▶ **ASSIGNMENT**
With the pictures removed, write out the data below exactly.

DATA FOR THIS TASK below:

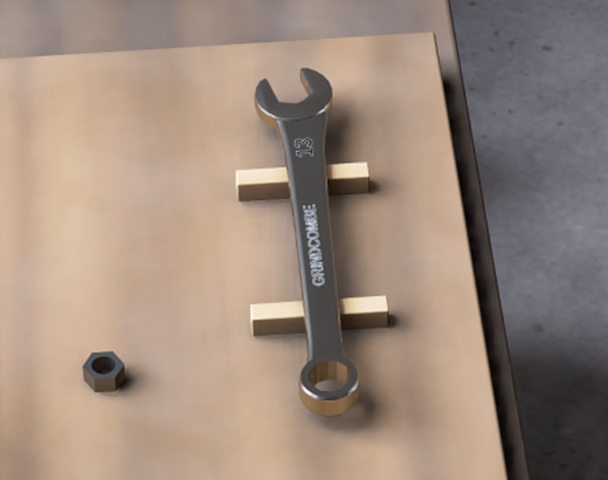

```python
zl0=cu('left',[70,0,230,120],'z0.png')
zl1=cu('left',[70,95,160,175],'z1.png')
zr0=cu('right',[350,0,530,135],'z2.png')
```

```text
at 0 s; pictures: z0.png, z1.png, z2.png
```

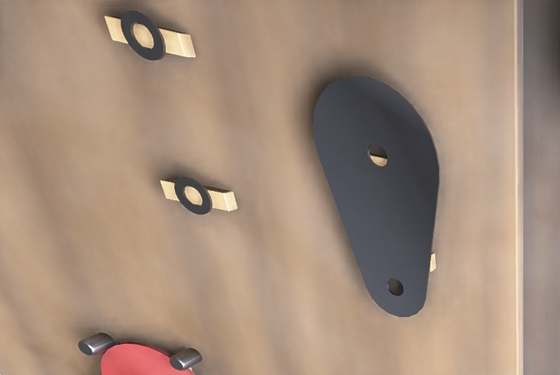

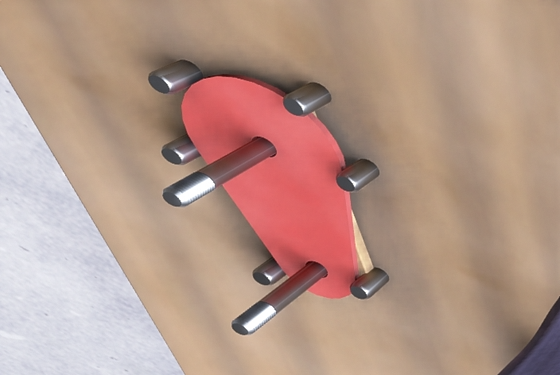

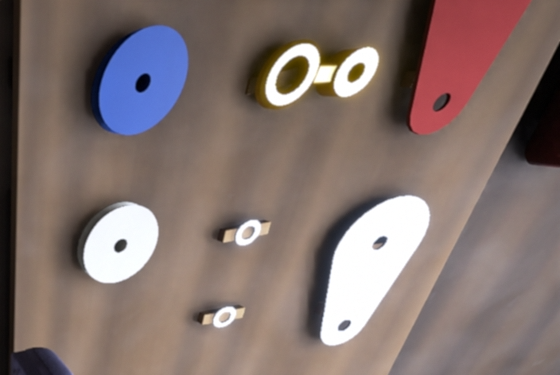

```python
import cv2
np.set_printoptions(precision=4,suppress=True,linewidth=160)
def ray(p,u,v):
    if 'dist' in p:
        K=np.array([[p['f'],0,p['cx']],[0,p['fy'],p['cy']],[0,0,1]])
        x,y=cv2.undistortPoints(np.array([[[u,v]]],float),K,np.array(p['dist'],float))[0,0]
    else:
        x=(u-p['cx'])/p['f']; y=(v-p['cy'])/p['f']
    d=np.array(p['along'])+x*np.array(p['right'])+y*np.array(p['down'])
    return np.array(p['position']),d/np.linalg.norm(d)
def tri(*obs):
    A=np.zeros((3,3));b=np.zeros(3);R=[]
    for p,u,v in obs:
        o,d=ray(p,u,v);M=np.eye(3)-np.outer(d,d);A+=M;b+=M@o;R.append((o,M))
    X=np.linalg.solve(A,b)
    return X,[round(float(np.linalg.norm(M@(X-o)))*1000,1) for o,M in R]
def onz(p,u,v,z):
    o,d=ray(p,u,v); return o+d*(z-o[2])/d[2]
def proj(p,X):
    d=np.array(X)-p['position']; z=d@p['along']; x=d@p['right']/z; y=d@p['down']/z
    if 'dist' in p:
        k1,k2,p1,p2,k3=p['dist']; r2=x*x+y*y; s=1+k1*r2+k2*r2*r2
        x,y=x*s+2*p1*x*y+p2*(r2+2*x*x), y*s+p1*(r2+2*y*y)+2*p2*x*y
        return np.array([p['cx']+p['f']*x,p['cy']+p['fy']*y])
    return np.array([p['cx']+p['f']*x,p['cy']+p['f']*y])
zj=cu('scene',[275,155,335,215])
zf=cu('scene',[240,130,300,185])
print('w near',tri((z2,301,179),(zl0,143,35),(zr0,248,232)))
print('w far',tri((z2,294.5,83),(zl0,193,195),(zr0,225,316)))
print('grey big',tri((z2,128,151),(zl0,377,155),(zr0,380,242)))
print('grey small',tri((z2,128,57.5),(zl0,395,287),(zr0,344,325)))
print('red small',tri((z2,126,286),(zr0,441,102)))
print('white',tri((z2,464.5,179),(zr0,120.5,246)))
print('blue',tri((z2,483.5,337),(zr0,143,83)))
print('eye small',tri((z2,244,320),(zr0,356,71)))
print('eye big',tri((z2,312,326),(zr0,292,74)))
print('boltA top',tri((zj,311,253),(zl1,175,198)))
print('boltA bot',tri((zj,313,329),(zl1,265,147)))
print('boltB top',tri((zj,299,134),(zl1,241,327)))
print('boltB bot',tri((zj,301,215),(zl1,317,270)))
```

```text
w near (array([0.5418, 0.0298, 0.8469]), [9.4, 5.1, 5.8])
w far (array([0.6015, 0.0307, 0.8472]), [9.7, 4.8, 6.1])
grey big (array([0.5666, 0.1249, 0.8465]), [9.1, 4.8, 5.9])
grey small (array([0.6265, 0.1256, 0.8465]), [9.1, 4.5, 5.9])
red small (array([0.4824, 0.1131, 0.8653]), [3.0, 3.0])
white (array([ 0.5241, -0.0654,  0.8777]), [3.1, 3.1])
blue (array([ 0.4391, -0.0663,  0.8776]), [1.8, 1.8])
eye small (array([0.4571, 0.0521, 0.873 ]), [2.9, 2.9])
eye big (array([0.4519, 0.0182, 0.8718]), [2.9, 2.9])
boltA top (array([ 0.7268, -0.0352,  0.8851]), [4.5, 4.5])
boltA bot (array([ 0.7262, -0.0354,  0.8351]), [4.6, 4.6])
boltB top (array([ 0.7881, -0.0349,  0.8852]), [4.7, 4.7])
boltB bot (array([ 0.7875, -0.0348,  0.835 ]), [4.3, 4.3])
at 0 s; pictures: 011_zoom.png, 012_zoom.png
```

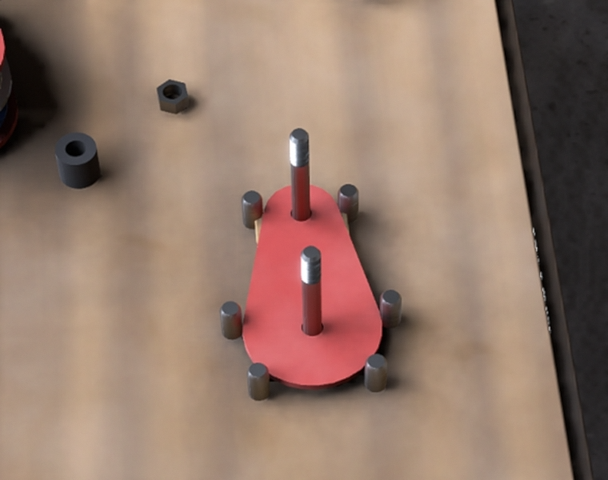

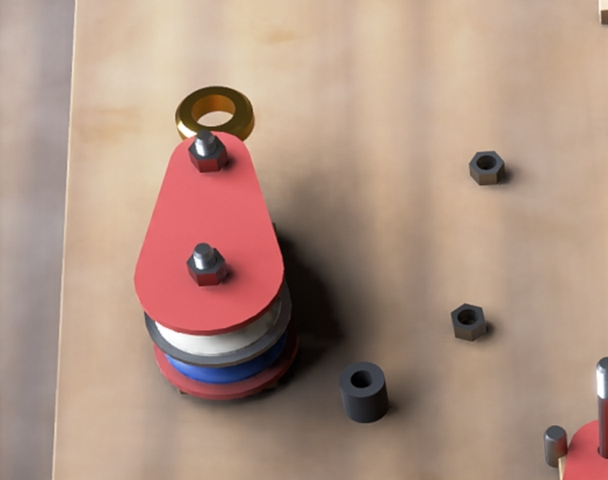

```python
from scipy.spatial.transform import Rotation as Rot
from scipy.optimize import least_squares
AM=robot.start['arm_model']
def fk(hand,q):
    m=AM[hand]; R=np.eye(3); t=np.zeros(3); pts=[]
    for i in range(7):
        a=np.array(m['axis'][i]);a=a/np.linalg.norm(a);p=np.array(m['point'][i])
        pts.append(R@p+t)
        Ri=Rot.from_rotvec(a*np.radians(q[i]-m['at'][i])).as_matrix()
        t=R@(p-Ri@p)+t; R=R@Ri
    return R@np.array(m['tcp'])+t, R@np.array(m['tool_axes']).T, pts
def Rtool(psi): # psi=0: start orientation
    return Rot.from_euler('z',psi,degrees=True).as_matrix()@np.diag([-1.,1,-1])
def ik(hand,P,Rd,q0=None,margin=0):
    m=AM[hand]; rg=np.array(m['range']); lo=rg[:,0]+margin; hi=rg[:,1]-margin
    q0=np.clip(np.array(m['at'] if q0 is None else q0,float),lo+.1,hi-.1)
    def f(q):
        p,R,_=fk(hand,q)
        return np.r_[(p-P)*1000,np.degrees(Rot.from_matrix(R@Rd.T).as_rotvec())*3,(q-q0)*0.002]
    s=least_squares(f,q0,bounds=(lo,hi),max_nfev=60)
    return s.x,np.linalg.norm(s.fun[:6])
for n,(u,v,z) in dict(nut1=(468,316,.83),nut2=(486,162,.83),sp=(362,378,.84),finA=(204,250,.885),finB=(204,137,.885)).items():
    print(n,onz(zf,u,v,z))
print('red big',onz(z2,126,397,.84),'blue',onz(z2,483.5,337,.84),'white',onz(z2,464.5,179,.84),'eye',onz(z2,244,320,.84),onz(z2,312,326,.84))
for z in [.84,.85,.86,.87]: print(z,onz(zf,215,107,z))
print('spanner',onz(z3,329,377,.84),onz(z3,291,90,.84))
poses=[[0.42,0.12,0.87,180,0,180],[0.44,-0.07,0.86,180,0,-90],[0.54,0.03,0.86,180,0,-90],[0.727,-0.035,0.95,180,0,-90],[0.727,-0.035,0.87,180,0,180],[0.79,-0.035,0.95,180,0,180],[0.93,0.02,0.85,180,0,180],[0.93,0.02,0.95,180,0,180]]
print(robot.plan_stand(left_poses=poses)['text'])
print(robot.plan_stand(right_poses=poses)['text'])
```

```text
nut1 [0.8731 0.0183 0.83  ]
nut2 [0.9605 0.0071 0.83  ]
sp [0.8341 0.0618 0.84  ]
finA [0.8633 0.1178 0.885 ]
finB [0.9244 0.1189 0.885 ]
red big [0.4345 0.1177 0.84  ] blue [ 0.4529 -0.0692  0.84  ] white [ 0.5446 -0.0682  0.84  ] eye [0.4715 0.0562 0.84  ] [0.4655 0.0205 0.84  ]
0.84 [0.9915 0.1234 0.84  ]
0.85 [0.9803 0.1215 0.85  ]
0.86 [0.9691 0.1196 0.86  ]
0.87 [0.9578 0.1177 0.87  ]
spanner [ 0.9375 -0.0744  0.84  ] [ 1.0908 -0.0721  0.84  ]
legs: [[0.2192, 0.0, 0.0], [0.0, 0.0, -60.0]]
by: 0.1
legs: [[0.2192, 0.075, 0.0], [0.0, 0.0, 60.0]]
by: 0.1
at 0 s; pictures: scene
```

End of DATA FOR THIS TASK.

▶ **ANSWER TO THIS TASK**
```python
zl0=cu('left',[70,0,230,120],'z0.png')
zl1=cu('left',[70,95,160,175],'z1.png')
zr0=cu('right',[350,0,530,135],'z2.png')
```

```text
at 0 s; pictures: z0.png, z1.png, z2.png
```




```python
import cv2
np.set_printoptions(precision=4,suppress=True,linewidth=160)
def ray(p,u,v):
    if 'dist' in p:
        K=np.array([[p['f'],0,p['cx']],[0,p['fy'],p['cy']],[0,0,1]])
        x,y=cv2.undistortPoints(np.array([[[u,v]]],float),K,np.array(p['dist'],float))[0,0]
    else:
        x=(u-p['cx'])/p['f']; y=(v-p['cy'])/p['f']
    d=np.array(p['along'])+x*np.array(p['right'])+y*np.array(p['down'])
    return np.array(p['position']),d/np.linalg.norm(d)
def tri(*obs):
    A=np.zeros((3,3));b=np.zeros(3);R=[]
    for p,u,v in obs:
        o,d=ray(p,u,v);M=np.eye(3)-np.outer(d,d);A+=M;b+=M@o;R.append((o,M))
    X=np.linalg.solve(A,b)
    return X,[round(float(np.linalg.norm(M@(X-o)))*1000,1) for o,M in R]
def onz(p,u,v,z):
    o,d=ray(p,u,v); return o+d*(z-o[2])/d[2]
def proj(p,X):
    d=np.array(X)-p['position']; z=d@p['along']; x=d@p['right']/z; y=d@p['down']/z
    if 'dist' in p:
        k1,k2,p1,p2,k3=p['dist']; r2=x*x+y*y; s=1+k1*r2+k2*r2*r2
        x,y=x*s+2*p1*x*y+p2*(r2+2*x*x), y*s+p1*(r2+2*y*y)+2*p2*x*y
        return np.array([p['cx']+p['f']*x,p['cy']+p['fy']*y])
    return np.array([p['cx']+p['f']*x,p['cy']+p['f']*y])
zj=cu('scene',[275,155,335,215])
zf=cu('scene',[240,130,300,185])
print('w near',tri((z2,301,179),(zl0,143,35),(zr0,248,232)))
print('w far',tri((z2,294.5,83),(zl0,193,195),(zr0,225,316)))
print('grey big',tri((z2,128,151),(zl0,377,155),(zr0,380,242)))
print('grey small',tri((z2,128,57.5),(zl0,395,287),(zr0,344,325)))
print('red small',tri((z2,126,286),(zr0,441,102)))
print('white',tri((z2,464.5,179),(zr0,120.5,246)))
print('blue',tri((z2,483.5,337),(zr0,143,83)))
print('eye small',tri((z2,244,320),(zr0,356,71)))
print('eye big',tri((z2,312,326),(zr0,292,74)))
print('boltA top',tri((zj,311,253),(zl1,175,198)))
print('boltA bot',tri((zj,313,329),(zl1,265,147)))
print('boltB top',tri((zj,299,134),(zl1,241,327)))
print('boltB bot',tri((zj,301,215),(zl1,317,270)))
```

```text
w near (array([0.5418, 0.0298, 0.8469]), [9.4, 5.1, 5.8])
w far (array([0.6015, 0.0307, 0.8472]), [9.7, 4.8, 6.1])
grey big (array([0.5666, 0.1249, 0.8465]), [9.1, 4.8, 5.9])
grey small (array([0.6265, 0.1256, 0.8465]), [9.1, 4.5, 5.9])
red small (array([0.4824, 0.1131, 0.8653]), [3.0, 3.0])
white (array([ 0.5241, -0.0654,  0.8777]), [3.1, 3.1])
blue (array([ 0.4391, -0.0663,  0.8776]), [1.8, 1.8])
eye small (array([0.4571, 0.0521, 0.873 ]), [2.9, 2.9])
eye big (array([0.4519, 0.0182, 0.8718]), [2.9, 2.9])
boltA top (array([ 0.7268, -0.0352,  0.8851]), [4.5, 4.5])
boltA bot (array([ 0.7262, -0.0354,  0.8351]), [4.6, 4.6])
boltB top (array([ 0.7881, -0.0349,  0.8852]), [4.7, 4.7])
boltB bot (array([ 0.7875, -0.0348,  0.835 ]), [4.3, 4.3])
at 0 s; pictures: 011_zoom.png, 012_zoom.png
```



```python
from scipy.spatial.transform import Rotation as Rot
from scipy.optimize import least_squares
AM=robot.start['arm_model']
def fk(hand,q):
    m=AM[hand]; R=np.eye(3); t=np.zeros(3); pts=[]
    for i in range(7):
        a=np.array(m['axis'][i]);a=a/np.linalg.norm(a);p=np.array(m['point'][i])
        pts.append(R@p+t)
        Ri=Rot.from_rotvec(a*np.radians(q[i]-m['at'][i])).as_matrix()
        t=R@(p-Ri@p)+t; R=R@Ri
    return R@np.array(m['tcp'])+t, R@np.array(m['tool_axes']).T, pts
def Rtool(psi): # psi=0: start orientation
    return Rot.from_euler('z',psi,degrees=True).as_matrix()@np.diag([-1.,1,-1])
def ik(hand,P,Rd,q0=None,margin=0):
    m=AM[hand]; rg=np.array(m['range']); lo=rg[:,0]+margin; hi=rg[:,1]-margin
    q0=np.clip(np.array(m['at'] if q0 is None else q0,float),lo+.1,hi-.1)
    def f(q):
        p,R,_=fk(hand,q)
        return np.r_[(p-P)*1000,np.degrees(Rot.from_matrix(R@Rd.T).as_rotvec())*3,(q-q0)*0.002]
    s=least_squares(f,q0,bounds=(lo,hi),max_nfev=60)
    return s.x,np.linalg.norm(s.fun[:6])
for n,(u,v,z) in dict(nut1=(468,316,.83),nut2=(486,162,.83),sp=(362,378,.84),finA=(204,250,.885),finB=(204,137,.885)).items():
    print(n,onz(zf,u,v,z))
print('red big',onz(z2,126,397,.84),'blue',onz(z2,483.5,337,.84),'white',onz(z2,464.5,179,.84),'eye',onz(z2,244,320,.84),onz(z2,312,326,.84))
for z in [.84,.85,.86,.87]: print(z,onz(zf,215,107,z))
print('spanner',onz(z3,329,377,.84),onz(z3,291,90,.84))
poses=[[0.42,0.12,0.87,180,0,180],[0.44,-0.07,0.86,180,0,-90],[0.54,0.03,0.86,180,0,-90],[0.727,-0.035,0.95,180,0,-90],[0.727,-0.035,0.87,180,0,180],[0.79,-0.035,0.95,180,0,180],[0.93,0.02,0.85,180,0,180],[0.93,0.02,0.95,180,0,180]]
print(robot.plan_stand(left_poses=poses)['text'])
print(robot.plan_stand(right_poses=poses)['text'])
```

```text
nut1 [0.8731 0.0183 0.83  ]
nut2 [0.9605 0.0071 0.83  ]
sp [0.8341 0.0618 0.84  ]
finA [0.8633 0.1178 0.885 ]
finB [0.9244 0.1189 0.885 ]
red big [0.4345 0.1177 0.84  ] blue [ 0.4529 -0.0692  0.84  ] white [ 0.5446 -0.0682  0.84  ] eye [0.4715 0.0562 0.84  ] [0.4655 0.0205 0.84  ]
0.84 [0.9915 0.1234 0.84  ]
0.85 [0.9803 0.1215 0.85  ]
0.86 [0.9691 0.1196 0.86  ]
0.87 [0.9578 0.1177 0.87  ]
spanner [ 0.9375 -0.0744  0.84  ] [ 1.0908 -0.0721  0.84  ]
legs: [[0.2192, 0.0, 0.0], [0.0, 0.0, -60.0]]
by: 0.1
legs: [[0.2192, 0.075, 0.0], [0.0, 0.0, 60.0]]
by: 0.1
at 0 s; pictures: scene
```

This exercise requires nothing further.